Nel secondo dei tre capitoli in cui abbiamo suddiviso il dossier del teologo Gordo, si registrano le simpatie godute dall’Opus sotto i pontificati di Giovanni Paolo II e di Benedetto XVI, si rileva l’aumento dei conflitti con le Chiese locali e si presenta la riforma della prelatura voluta da papa Francesco.
Non sorprende che, nel tempo intercorso tra l’approvazione della costituzione apostolica Ut sit (1982), il Sinodo ordinario del 1987 e il pontificato di Francesco (2013), l’Opus Dei abbia avuto – come era prevedibile – una crescita spettacolare: presente in più di sessanta paesi e composto da più di 93.000 membri laici, molti dei quali affermati politici e uomini d’affari, contava duemila sacerdoti, la maggioranza in Europa e in America Latina.
Una lenta deriva
Fu un’epoca ricca di servizi al vescovo di Roma e alla sua curia – ovviamente, nella fedeltà al modello pre-conciliare per quanto riguarda la comprensione e l’esercizio dell’autorità e del potere, promosso dal vertice della Chiesa cattolica – durante i pontificati di Giovanni Paolo II e di Benedetto XVI. E, allo stesso tempo, di grandi dissapori con molti vescovi locali.

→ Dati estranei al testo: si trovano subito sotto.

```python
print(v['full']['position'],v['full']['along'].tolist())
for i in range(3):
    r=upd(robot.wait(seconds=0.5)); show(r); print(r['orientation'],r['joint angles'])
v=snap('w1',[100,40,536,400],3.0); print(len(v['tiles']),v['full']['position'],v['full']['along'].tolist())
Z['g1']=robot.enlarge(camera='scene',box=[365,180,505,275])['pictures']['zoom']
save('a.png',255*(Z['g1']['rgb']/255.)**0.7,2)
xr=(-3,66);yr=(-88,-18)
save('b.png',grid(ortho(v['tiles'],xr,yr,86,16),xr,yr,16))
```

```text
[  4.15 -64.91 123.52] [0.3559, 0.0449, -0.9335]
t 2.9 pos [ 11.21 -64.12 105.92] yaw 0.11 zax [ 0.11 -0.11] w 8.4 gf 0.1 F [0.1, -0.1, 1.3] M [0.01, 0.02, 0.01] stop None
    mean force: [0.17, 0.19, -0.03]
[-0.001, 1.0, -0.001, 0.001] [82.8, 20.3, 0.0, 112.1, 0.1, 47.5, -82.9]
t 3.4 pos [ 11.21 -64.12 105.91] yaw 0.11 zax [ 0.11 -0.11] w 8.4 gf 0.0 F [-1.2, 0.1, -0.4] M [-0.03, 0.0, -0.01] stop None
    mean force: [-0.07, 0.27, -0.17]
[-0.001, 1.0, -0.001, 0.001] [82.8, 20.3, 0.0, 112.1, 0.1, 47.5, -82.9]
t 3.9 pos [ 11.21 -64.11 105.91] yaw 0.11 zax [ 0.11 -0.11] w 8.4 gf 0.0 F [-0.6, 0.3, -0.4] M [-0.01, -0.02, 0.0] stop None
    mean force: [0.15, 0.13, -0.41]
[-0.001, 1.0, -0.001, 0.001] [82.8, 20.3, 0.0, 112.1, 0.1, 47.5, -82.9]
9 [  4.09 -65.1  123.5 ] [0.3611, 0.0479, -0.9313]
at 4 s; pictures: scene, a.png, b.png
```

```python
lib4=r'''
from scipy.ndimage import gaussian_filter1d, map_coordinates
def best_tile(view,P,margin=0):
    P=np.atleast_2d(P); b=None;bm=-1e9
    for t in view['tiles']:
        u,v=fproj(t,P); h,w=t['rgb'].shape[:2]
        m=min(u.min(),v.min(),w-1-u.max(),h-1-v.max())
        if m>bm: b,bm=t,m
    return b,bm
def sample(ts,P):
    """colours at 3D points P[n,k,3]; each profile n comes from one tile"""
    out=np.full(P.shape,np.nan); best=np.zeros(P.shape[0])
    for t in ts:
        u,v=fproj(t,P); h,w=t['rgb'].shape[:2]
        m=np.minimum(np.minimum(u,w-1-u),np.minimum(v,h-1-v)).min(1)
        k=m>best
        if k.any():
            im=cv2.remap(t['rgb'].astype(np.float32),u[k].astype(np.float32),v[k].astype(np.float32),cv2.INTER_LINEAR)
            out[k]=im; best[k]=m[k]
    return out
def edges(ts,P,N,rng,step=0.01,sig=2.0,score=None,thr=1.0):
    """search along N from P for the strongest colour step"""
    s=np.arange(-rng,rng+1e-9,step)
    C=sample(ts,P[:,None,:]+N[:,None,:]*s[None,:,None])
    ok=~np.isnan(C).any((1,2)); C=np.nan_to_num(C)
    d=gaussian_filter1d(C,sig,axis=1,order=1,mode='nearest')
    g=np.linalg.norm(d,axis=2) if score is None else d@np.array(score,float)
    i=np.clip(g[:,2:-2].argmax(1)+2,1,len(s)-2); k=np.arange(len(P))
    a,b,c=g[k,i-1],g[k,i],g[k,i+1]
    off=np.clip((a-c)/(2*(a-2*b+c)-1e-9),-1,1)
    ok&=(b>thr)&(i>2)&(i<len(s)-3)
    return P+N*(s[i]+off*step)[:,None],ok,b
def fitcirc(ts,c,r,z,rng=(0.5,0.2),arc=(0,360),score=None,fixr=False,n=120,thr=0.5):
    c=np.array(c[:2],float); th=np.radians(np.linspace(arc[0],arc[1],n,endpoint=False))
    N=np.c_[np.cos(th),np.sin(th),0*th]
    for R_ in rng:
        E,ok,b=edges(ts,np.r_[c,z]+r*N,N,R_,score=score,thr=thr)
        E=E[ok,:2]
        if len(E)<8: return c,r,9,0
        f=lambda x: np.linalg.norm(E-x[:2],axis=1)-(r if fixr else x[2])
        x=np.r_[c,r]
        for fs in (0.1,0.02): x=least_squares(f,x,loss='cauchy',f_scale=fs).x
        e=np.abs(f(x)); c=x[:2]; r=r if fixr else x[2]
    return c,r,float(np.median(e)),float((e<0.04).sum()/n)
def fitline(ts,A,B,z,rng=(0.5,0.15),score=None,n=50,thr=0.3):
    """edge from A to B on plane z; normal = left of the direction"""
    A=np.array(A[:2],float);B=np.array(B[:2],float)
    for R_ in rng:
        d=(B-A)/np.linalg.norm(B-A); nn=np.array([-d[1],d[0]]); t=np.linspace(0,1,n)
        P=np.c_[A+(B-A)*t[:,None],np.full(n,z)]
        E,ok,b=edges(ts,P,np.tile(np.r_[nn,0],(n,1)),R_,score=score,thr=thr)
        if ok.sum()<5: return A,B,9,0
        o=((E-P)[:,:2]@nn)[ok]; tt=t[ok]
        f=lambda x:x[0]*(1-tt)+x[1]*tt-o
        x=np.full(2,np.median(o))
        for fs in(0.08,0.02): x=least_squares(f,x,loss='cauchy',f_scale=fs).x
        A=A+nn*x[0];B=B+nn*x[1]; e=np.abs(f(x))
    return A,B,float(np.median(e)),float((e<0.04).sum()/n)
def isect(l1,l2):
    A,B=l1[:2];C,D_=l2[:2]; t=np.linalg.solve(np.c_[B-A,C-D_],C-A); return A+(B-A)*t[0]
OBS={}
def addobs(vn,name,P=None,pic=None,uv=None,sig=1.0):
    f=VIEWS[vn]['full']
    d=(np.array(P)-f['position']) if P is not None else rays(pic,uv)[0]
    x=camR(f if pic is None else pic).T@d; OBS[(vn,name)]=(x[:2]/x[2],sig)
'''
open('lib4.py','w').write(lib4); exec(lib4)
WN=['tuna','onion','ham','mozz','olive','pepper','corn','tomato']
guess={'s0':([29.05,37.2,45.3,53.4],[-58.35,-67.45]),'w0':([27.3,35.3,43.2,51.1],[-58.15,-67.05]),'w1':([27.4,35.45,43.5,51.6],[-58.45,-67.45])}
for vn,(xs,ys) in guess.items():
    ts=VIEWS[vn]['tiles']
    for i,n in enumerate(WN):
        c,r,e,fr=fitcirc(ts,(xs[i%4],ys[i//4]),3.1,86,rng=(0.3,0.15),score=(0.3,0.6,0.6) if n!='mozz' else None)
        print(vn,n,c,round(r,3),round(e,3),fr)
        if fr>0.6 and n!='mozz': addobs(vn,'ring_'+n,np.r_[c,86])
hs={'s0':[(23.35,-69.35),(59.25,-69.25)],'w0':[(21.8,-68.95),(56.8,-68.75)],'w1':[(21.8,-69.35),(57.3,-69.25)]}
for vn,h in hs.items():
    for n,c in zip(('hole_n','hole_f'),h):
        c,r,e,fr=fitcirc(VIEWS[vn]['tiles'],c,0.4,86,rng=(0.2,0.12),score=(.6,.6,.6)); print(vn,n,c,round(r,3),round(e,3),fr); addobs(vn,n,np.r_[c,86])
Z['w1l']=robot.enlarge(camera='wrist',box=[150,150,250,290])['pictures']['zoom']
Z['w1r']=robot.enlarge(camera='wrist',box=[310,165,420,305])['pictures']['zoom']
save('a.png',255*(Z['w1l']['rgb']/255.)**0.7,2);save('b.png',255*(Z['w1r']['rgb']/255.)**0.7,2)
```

Ma è anche vero che fu un’epoca in cui non sono mancate le denunce per la sua vicinanza e il suo schieramento a favore di politiche e di prassi economiche liberali profondamente antievangeliche, senza che i corrispondenti dicasteri della Santa Sede accogliessero tali accuse.
Da parte di membri della stessa prelatura aumentarono le imputazioni nei confronti di determinate decisioni o iniziative diocesane o riguardo a teologi sospettati – a parere dei denuncianti – di deviazioni dottrinali. E tali denunce – a differenza di quelle segnalate in precedenza – incontrarono una notevole accoglienza presso la Santa Sede. Segno chiaro che i criteri di coloro che denunciavano erano in piena sintonia con le opzioni ecclesiologiche, morali, teologiche e di governo imperanti durante i due pontificati anteriori a quello di Francesco.
Non sorprende tuttavia che, a poco a poco, siano affiorate preoccupanti segnalazioni critiche sui modi di procedere e sulle particolari opzioni della prelatura; soprattutto da parte di persone che, dopo averne fatto parte, avevano deciso di uscirne. E lo fecero comunicando le motivazioni e le ragioni della loro decisione.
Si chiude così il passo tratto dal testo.